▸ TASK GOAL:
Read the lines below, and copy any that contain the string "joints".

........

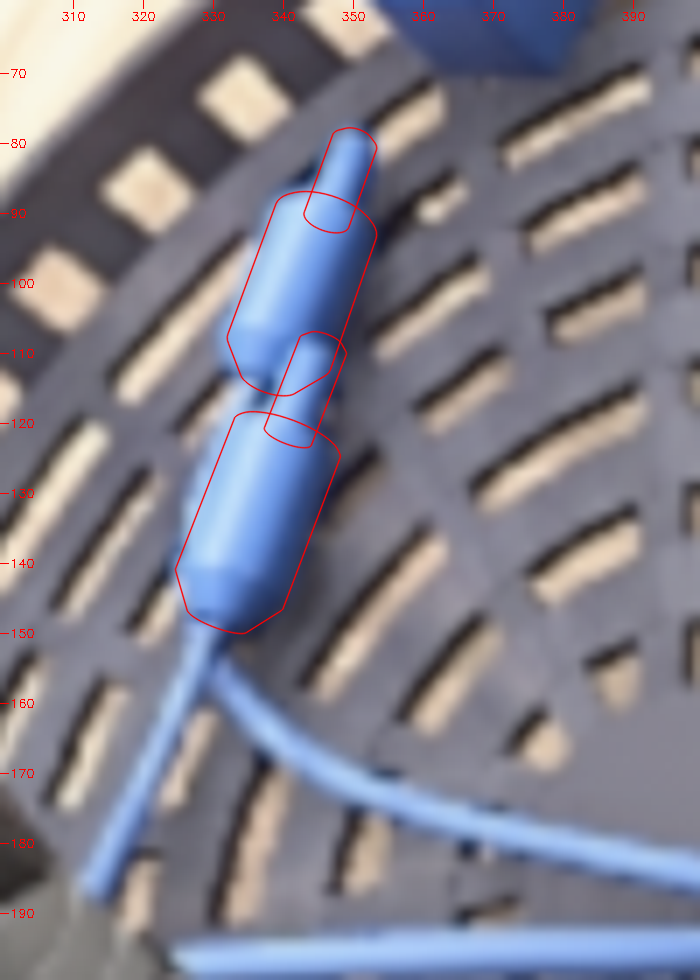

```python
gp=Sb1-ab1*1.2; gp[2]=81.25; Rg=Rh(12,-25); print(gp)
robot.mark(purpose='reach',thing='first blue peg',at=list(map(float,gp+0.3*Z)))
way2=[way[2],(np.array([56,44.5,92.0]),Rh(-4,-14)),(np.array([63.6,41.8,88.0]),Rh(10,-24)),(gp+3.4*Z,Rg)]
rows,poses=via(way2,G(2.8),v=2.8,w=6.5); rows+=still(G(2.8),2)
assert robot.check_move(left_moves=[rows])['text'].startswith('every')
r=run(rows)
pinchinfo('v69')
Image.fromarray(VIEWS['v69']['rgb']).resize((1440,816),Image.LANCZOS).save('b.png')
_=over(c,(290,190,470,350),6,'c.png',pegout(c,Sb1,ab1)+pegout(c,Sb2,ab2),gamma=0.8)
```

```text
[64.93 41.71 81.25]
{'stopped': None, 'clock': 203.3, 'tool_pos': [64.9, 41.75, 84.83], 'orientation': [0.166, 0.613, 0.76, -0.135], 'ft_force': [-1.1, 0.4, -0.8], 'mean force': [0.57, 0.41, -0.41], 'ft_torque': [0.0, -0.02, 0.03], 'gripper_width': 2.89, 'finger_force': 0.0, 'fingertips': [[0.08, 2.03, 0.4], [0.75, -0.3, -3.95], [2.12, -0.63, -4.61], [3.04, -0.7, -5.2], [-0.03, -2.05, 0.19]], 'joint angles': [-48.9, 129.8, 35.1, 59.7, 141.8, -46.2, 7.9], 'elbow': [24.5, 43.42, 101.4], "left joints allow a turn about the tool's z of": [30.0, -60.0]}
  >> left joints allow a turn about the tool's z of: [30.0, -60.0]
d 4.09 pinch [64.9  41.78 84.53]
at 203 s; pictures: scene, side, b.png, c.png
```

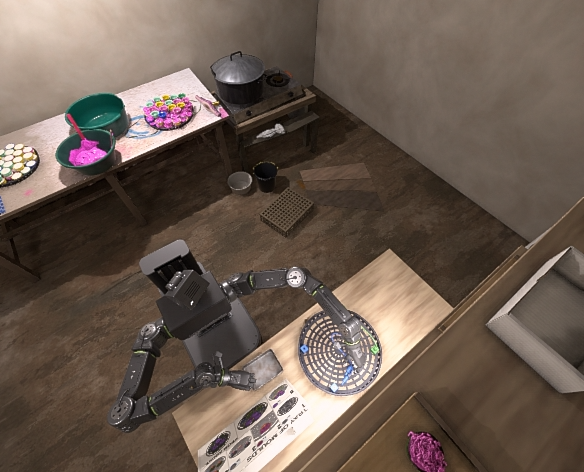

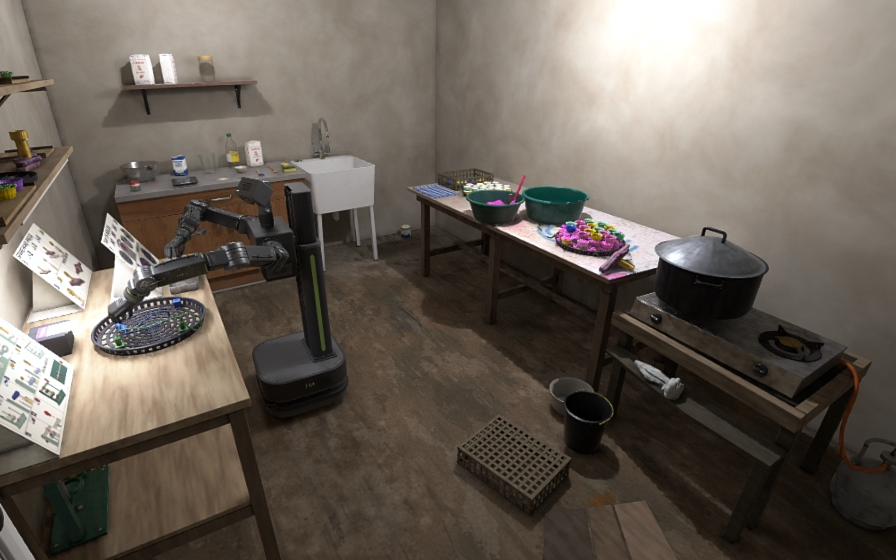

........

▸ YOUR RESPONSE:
{'stopped': None, 'clock': 203.3, 'tool_pos': [64.9, 41.75, 84.83], 'orientation': [0.166, 0.613, 0.76, -0.135], 'ft_force': [-1.1, 0.4, -0.8], 'mean force': [0.57, 0.41, -0.41], 'ft_torque': [0.0, -0.02, 0.03], 'gripper_width': 2.89, 'finger_force': 0.0, 'fingertips': [[0.08, 2.03, 0.4], [0.75, -0.3, -3.95], [2.12, -0.63, -4.61], [3.04, -0.7, -5.2], [-0.03, -2.05, 0.19]], 'joint angles': [-48.9, 129.8, 35.1, 59.7, 141.8, -46.2, 7.9], 'elbow': [24.5, 43.42, 101.4], "left joints allow a turn about the tool's z of": [30.0, -60.0]}
  >> left joints allow a turn about the tool's z of: [30.0, -60.0]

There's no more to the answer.